この本自体にケチをつけるつもりは全くない。私も読んだことがあるが科学的で面白い本だ。批判したいのは意図的に捻じ曲げてセンセーショナルな表題をつけてサイトアクセスを稼ごうとしている輩だ。捻じ曲げる意図があるなら立派なほうで実際はコピペしているだけだろうが。

まずこの本で比較しているのは異なる種の間での比較であって、同じ種の個体間の比較ではない。子供のうちに死ぬゾウもいる。

次に20億歩譲って個体間の比較でも成り立つとする。この論に不利になることはあえて無視して計算してみよう。

安静時の心拍数を60拍とする。階段を上がったりすれば100拍ぐらいまで行くだろうがあえて無視する。

運動すれば平常時の心拍数は低くなるとか、誕生から死ぬまで毎日ジョギングするはずもないということもあえて無視する。

1日1時間ジョギングし心拍数が180拍になるとする。全力疾走レベルで1時間続けることになるから市民ランナーにはあまりない設定だがあえて無視する。

すると3倍の心拍数を1時間続けるわけだから、1日の総心拍数は運動していない人の26時間分となる。 したがって寿命は24/26=12/13に縮むことになる。

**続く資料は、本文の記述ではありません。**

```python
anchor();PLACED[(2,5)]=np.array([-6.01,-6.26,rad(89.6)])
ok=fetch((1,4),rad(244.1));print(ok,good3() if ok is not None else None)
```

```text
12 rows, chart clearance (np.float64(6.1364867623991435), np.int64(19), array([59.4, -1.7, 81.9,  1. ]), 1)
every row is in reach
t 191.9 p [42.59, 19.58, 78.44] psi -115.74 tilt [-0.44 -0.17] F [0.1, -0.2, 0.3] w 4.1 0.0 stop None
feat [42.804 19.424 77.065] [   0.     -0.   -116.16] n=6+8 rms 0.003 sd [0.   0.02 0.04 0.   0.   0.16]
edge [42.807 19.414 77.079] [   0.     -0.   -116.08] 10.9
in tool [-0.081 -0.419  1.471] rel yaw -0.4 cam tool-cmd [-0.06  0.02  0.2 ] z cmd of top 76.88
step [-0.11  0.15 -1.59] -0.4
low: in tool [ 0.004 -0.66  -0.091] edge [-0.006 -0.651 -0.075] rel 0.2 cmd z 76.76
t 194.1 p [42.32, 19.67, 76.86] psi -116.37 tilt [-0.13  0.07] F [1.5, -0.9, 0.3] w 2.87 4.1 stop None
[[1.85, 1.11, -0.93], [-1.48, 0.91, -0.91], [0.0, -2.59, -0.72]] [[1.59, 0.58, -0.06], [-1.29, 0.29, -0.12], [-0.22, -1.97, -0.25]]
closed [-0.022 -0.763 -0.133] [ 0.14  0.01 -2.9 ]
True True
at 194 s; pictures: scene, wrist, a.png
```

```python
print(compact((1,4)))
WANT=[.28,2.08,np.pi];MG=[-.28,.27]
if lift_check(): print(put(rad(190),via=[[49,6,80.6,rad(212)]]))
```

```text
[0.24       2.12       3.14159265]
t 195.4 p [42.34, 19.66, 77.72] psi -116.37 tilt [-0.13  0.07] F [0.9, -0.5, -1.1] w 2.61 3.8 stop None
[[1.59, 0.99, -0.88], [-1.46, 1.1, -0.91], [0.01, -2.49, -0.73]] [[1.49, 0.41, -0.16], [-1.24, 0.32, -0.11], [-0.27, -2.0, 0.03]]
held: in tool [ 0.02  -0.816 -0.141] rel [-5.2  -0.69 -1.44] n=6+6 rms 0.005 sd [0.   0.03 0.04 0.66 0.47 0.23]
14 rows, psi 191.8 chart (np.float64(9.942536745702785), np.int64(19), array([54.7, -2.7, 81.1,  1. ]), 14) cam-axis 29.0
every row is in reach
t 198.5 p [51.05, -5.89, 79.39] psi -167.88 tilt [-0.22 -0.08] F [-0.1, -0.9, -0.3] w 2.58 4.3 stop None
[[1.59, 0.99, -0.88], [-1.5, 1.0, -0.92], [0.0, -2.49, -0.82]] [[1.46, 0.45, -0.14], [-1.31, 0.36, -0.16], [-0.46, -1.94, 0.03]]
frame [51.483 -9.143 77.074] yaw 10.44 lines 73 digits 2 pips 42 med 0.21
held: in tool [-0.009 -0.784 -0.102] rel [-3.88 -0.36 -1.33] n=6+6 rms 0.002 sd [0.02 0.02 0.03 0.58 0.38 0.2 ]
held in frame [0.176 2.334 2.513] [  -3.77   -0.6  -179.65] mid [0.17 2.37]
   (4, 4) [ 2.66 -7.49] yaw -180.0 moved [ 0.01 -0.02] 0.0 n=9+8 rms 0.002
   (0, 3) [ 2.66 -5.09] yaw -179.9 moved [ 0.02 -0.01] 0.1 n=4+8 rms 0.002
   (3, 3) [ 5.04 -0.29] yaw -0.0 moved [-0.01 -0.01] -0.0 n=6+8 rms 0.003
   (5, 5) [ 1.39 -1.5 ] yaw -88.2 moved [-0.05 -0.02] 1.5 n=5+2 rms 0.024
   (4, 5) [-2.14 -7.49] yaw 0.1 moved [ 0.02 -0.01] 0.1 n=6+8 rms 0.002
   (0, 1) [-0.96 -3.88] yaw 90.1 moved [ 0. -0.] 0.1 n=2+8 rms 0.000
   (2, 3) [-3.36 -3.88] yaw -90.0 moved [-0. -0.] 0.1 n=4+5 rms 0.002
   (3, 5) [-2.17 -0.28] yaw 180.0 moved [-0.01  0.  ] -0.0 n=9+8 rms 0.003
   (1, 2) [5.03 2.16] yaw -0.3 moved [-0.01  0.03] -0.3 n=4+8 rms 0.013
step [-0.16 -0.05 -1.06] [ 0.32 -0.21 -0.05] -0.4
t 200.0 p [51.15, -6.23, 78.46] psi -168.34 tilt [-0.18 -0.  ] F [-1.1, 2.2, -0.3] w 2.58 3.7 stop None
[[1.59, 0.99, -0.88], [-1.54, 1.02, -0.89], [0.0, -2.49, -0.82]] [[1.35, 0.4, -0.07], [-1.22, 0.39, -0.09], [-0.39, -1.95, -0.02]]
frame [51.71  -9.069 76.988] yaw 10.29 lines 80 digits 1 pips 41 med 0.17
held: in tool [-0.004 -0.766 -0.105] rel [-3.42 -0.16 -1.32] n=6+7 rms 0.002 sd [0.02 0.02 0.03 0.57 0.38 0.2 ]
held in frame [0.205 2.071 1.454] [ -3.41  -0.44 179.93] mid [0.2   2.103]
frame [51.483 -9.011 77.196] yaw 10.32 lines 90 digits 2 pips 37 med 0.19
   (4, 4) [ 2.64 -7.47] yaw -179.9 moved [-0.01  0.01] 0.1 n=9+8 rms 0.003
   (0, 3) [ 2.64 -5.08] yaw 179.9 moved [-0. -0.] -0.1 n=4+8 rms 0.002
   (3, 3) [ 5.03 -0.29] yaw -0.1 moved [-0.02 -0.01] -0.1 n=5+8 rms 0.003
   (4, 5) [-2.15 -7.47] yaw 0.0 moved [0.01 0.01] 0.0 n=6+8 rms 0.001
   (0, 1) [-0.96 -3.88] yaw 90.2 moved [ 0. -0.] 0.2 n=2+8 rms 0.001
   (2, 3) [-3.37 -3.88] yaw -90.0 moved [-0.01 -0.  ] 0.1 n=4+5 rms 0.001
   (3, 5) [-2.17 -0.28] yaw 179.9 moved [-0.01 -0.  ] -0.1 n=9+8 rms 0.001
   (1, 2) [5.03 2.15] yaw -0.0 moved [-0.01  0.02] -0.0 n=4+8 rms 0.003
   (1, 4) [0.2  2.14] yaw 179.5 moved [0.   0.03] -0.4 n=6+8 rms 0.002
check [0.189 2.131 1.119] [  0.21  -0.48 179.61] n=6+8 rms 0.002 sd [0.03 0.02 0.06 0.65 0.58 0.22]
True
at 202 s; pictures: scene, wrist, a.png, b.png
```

ヒトの生物学的な寿命は120歳ぐらいといわれているので、運動すると寿命が110歳になることになる。

だが実際の平均寿命が80歳程度ということは、運動しない人は限界は高いけれども生活習慣病等で限界を全うできないということだ。逆に運動すれば110歳の限界を目指すことができるだろう。

さあ明日も走って長生きしよう。